With a crop of very light jets (VLJs) in development it's interesting to look back at another would be revolution in airplane design, the Lear Fan. In the late 1970s inventor and promoter Bill Lear conceived a turboprop airplane that would have twin engines driving a single propeller mounted on the tail. The airplane was made entirely from carbon graphite material which was expected to give it an unprecedented light empty weight. Maximum cruise speed was projected to be 350 knots, faster than Cessna's new Mustang light jet.
The Lear Fan garnered a pot full of orders, several prototypes flew many hours in flight test, but in the end unsolvable problems with the gearbox that combined the output of the two turbine engines, and other issues with weight and aerodynamics, doomed the project. One difference between the Lear Fan and some of today's proposed small jets is the price which was $1.6 million in 1981. That was a lot of money, but then the Lear Fan promised to do things never before possible. This story was written not long after the first prototype Lear Fan flew. FLYING 1981 Article: AIRCRAFT DESIGN: LEAR FAN BITES INTO THE BUSINESS FLEET By J. Mac McClellan
AVIATION'S NEWEST AIRPLANE is reaching out to stir up our oldest feelings. The Lear Fan 2100 has rekindled emotions not generated by big companies with engineering groups carrying out the direction of large corporate management staffs. The Lear Fan takes us back to the days when individuals put their names on airplanes and then went out to see how well they would fly and if anyone would buy them.
LearAvia headquarters in Reno, Nevada is filled with pictures of and sayings by the late William P. Lear, the inventordesigner-promoter who shaped the Lear Fan. A favorite saying, and one that best describes the Lear Fan program is, "Don't take a nibble, take the big bite." That is exactly what the people at Lear Fan have done.
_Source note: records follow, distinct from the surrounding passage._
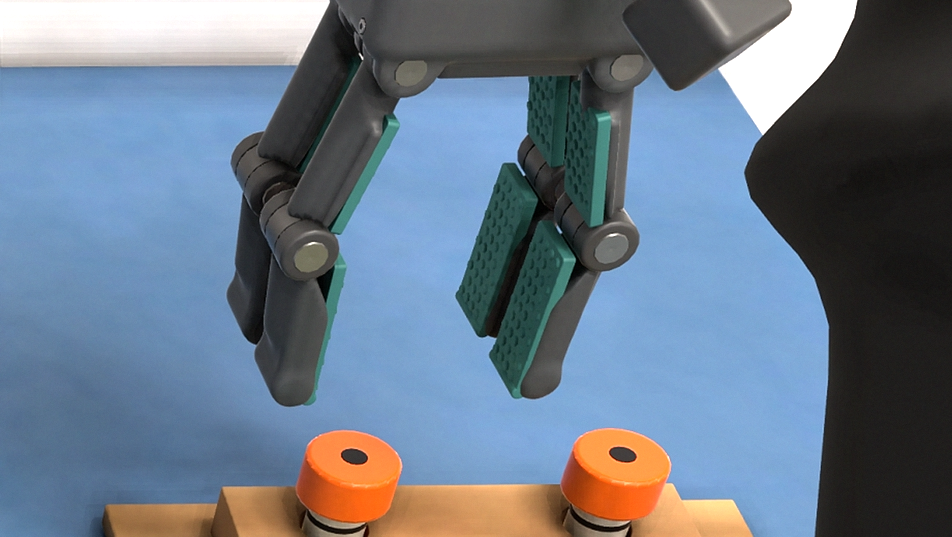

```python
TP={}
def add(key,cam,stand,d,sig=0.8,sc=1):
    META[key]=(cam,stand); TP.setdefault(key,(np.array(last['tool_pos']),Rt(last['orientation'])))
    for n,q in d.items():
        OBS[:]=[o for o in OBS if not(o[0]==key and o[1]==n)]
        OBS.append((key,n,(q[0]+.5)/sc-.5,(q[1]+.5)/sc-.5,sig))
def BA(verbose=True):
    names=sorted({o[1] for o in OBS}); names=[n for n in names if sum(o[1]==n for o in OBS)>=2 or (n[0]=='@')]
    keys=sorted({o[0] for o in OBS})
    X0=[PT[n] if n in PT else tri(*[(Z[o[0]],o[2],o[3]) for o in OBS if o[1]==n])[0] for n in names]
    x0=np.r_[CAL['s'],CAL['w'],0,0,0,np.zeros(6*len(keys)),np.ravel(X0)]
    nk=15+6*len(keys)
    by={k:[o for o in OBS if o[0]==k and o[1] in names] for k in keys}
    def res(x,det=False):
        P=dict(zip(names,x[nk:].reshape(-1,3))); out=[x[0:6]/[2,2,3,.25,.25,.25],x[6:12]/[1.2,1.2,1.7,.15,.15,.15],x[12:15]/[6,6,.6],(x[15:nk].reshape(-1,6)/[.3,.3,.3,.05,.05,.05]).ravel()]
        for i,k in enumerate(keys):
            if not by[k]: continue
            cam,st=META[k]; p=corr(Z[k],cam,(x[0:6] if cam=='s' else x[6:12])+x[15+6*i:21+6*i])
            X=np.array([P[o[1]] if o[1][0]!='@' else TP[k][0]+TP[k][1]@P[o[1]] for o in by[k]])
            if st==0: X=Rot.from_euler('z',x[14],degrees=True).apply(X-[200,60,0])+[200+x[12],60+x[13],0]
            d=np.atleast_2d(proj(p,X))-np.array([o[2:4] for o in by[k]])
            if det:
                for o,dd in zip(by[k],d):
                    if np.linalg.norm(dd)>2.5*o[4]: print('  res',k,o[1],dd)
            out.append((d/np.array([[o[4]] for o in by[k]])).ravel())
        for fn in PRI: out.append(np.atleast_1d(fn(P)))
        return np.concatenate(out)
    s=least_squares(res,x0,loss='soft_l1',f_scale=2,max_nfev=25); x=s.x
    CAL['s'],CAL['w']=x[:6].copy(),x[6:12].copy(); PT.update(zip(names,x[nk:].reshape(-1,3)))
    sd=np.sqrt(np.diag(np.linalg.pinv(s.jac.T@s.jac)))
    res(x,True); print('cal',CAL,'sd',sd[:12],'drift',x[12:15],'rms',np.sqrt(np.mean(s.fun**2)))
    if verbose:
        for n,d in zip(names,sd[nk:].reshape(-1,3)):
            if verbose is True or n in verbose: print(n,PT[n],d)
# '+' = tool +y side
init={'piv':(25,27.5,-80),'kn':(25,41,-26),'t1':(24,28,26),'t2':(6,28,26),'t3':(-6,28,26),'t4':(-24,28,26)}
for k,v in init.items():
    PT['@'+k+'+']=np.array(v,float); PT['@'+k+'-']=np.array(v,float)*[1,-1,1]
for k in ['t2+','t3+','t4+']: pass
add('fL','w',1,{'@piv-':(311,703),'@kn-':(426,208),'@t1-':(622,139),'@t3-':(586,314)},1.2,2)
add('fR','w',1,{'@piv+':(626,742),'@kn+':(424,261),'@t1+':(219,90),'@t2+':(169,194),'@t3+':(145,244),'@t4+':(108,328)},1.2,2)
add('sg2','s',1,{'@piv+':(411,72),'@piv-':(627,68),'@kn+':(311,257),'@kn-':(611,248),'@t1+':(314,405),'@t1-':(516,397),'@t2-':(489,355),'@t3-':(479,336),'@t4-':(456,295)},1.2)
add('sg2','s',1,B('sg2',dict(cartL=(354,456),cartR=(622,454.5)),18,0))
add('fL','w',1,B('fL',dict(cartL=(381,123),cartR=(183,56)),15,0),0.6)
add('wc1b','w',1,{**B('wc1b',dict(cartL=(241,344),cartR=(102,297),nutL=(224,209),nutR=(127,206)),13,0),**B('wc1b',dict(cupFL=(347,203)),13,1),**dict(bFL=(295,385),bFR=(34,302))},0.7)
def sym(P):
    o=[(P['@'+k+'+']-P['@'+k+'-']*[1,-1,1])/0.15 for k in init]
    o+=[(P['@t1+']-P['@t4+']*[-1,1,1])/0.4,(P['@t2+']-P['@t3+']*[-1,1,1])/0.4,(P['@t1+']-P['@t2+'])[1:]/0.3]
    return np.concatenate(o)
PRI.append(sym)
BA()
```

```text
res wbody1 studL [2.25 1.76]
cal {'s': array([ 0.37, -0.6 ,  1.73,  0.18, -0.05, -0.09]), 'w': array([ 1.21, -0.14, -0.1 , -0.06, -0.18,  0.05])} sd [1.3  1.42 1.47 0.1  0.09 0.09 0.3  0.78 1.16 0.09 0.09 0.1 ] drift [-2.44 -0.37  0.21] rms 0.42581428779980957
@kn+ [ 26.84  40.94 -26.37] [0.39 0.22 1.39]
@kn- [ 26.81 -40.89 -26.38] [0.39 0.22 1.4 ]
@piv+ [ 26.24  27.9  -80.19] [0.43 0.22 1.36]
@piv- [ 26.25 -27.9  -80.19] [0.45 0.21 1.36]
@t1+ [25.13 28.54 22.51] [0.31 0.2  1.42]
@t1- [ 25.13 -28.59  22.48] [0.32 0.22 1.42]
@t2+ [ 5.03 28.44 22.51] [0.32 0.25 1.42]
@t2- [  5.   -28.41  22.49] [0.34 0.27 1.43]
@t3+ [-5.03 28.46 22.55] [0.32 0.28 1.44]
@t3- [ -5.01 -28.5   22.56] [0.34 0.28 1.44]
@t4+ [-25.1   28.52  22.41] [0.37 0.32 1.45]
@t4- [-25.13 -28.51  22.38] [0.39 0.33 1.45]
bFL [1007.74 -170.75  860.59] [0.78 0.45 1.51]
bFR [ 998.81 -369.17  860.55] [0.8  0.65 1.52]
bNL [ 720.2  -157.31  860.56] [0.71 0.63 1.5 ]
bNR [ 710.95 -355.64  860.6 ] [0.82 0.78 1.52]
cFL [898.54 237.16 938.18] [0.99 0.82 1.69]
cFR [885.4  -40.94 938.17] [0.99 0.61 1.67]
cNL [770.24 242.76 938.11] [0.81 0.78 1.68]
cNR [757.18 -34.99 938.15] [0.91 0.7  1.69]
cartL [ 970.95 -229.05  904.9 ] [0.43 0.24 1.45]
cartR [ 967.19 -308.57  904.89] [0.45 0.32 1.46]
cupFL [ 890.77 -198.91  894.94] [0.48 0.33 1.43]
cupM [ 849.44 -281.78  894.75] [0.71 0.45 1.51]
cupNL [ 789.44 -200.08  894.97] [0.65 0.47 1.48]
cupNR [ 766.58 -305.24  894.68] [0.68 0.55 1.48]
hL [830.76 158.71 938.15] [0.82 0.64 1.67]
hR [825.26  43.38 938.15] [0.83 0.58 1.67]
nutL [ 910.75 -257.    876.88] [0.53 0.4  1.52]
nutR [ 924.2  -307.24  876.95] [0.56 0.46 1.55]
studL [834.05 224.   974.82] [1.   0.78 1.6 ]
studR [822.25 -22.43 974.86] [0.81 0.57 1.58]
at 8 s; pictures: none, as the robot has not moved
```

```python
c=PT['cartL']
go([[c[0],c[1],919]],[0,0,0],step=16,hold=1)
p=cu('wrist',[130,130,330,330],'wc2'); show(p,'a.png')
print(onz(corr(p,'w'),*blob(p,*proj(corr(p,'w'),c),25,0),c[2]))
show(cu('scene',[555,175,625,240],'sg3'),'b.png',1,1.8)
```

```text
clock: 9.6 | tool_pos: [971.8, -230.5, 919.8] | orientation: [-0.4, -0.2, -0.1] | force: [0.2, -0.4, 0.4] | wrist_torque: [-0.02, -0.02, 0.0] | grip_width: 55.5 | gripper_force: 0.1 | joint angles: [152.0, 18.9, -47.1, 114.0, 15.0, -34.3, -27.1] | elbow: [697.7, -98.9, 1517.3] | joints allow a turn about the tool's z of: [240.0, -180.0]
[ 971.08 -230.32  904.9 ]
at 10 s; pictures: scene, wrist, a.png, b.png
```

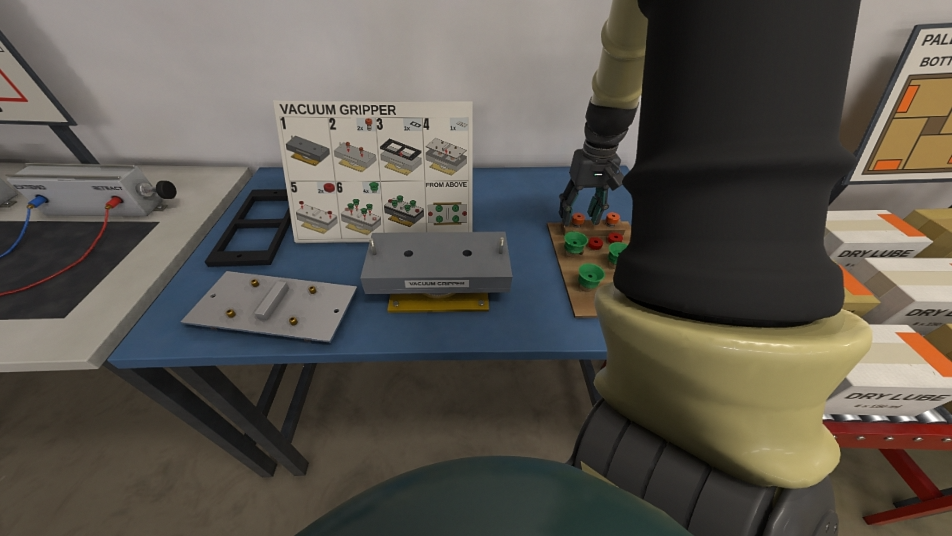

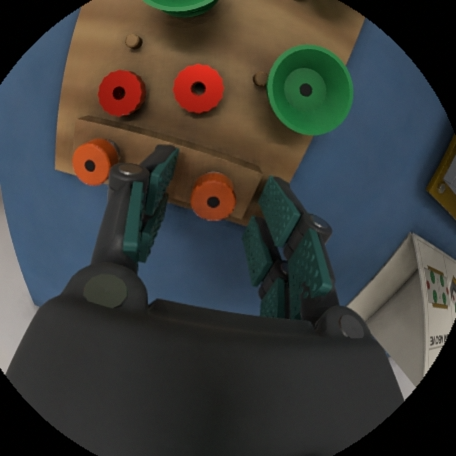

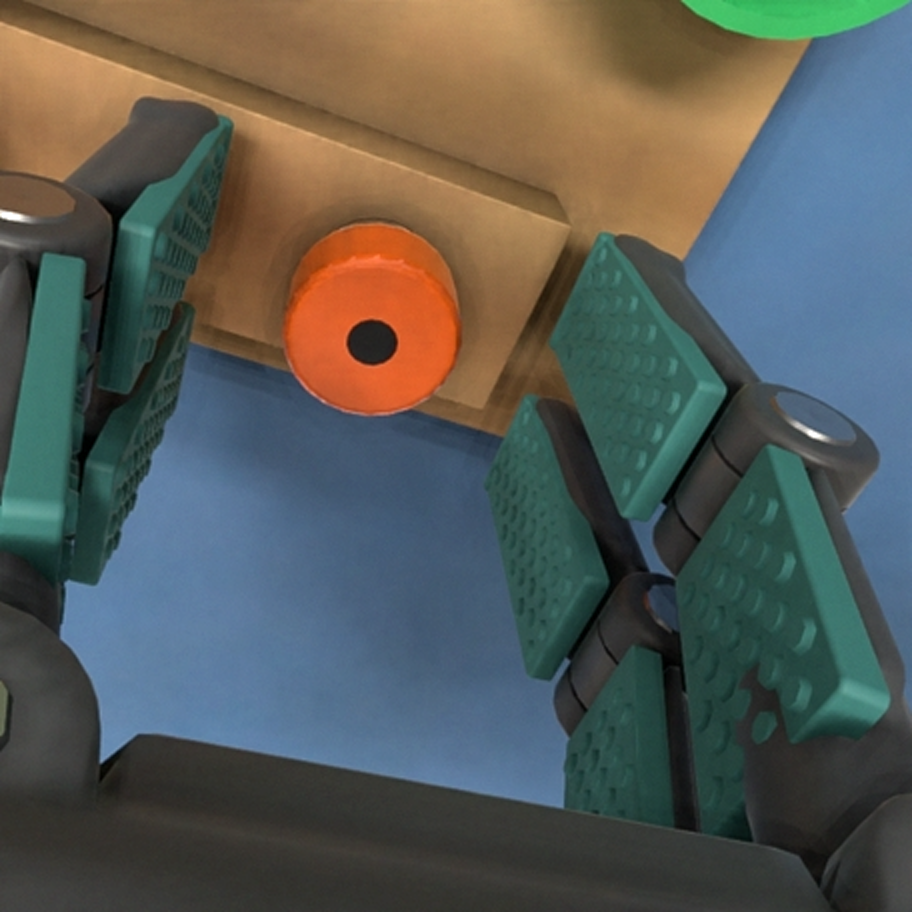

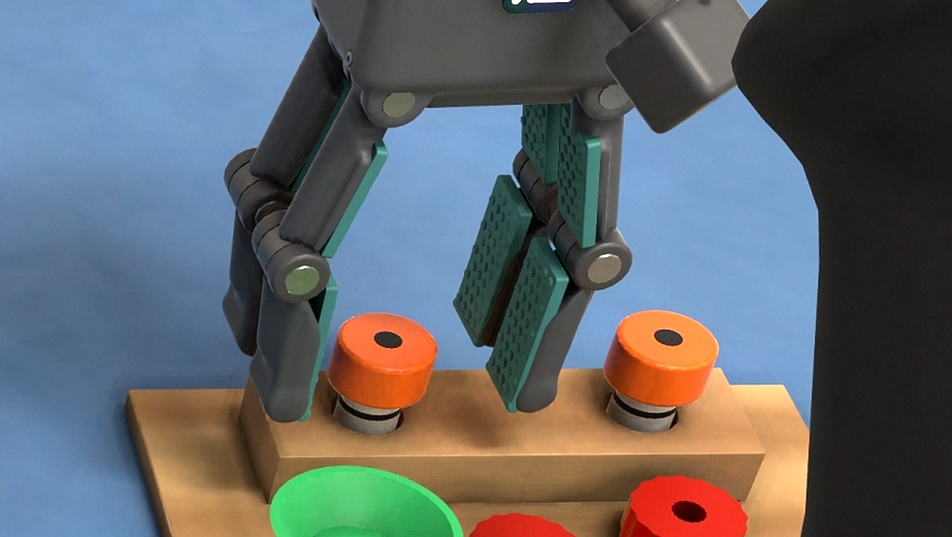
The "big bite" is an attempt to build the first commercially successful twin-engine, singleprop pusher airplane, and if that isn't challenge enough, the airplane will be built entirely from composite materials. Either the pusher design or the nonmetal structure would be enough to label the Lear Fan as revolutionary; together they can only be called radical.
Lear's wife, Moya, has directed the Lear Fan project since her husband's death in 1978. Among his final instructions, it is reported, he told her, "Finish it, Mommy, finish it." Customers have plunked down hard cash to reserve 180 delivery spots and the prototype is flying. The British Government has supplied $50 million in loans and grants to assure production of the Lear Fan in Northern Ireland. All told, $100 million is committed to the project, which puts it in the big leagues. But the Lear Fan, both by design and circumstance, will always be credited to one man.
Bill Lear first advocated a twin-engine, single-propeller pusher airplane in a story in nowdefunct Skyways Magazine in 1954. Lear contended that such a design would, because of reduced weight and drag, perform better and more safely, without the possibility of asymmetric thrust if an engine failed.
Lear kept his pusher design concept on the back burner as he presided over advances in avionics, car radios and the first business jet. During the 1970s, he directed his aviation design talents to a new business jet he called the Learstar 600. By 1977, Canadair had purchased the production rights to the airplane; it enlarged the cabin and began production of the airplane, now called the Challenger.
With the Learstar gone to Canada, Lear decided the time was right for his pusher. Applying his "big bite" theory, he concluded that the airplane could be transformed from revolutionary to spectacular through use of lightweight composite materials that were now being used for parts of various aircraft. The Lear Fan 2100 began to take shape in the inventor's mind and on paper.